Why would the mana's interaction with my body's Concept cause a loss? Why would this loss even exist as a trickle-down change? Unless, Amy considered, eyes going wide in almost immediate realisation.

"He said 'I took in so much'," Amy whispered, quiet as a mouse. "Why would that matter? Felin said my body had fully adapted to all its changes. Why then would I be not allowed to use mana? Why would the amount of mana I take in be a cause for concern? Why would ancient Mages go insane for enhancing their body first before their mind? Why did Felin say that my idea of Mage Tiers as an 'adaptation' was along the lines of, but not, the truth? Why would mana interacting with your self as a Concept cause a change in reality?"
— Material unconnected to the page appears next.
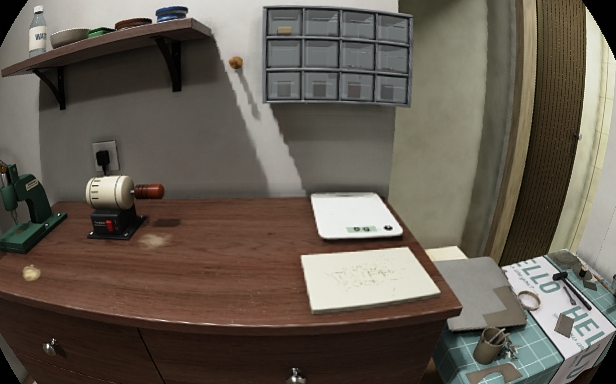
Shaking slightly, Amy raised her head from where she was staring into her notebook intensely to look at Felin, floating in the doorway, his eyes squinted, unsure.

"Why would all of this happen? Mana can't affect reality without mana itself, or a Spell," Amy reiterated, alarmed. "To bring forth reality from possibility. That's what I was first taught mana to be. Nothing has ever told me otherwise. Mage Tiers are indeed an adaptation. Not to the deadliness of magic, however.

"Mage Tiers are an adaptation to possibility. To become more than your reality. To manifest more possibilities. And the only way someone could do that is if...

"Felin? Why am I turning into mana?"

"Ah," Felin blurted, seeming guilty. "Well, you found out quicker than I expected."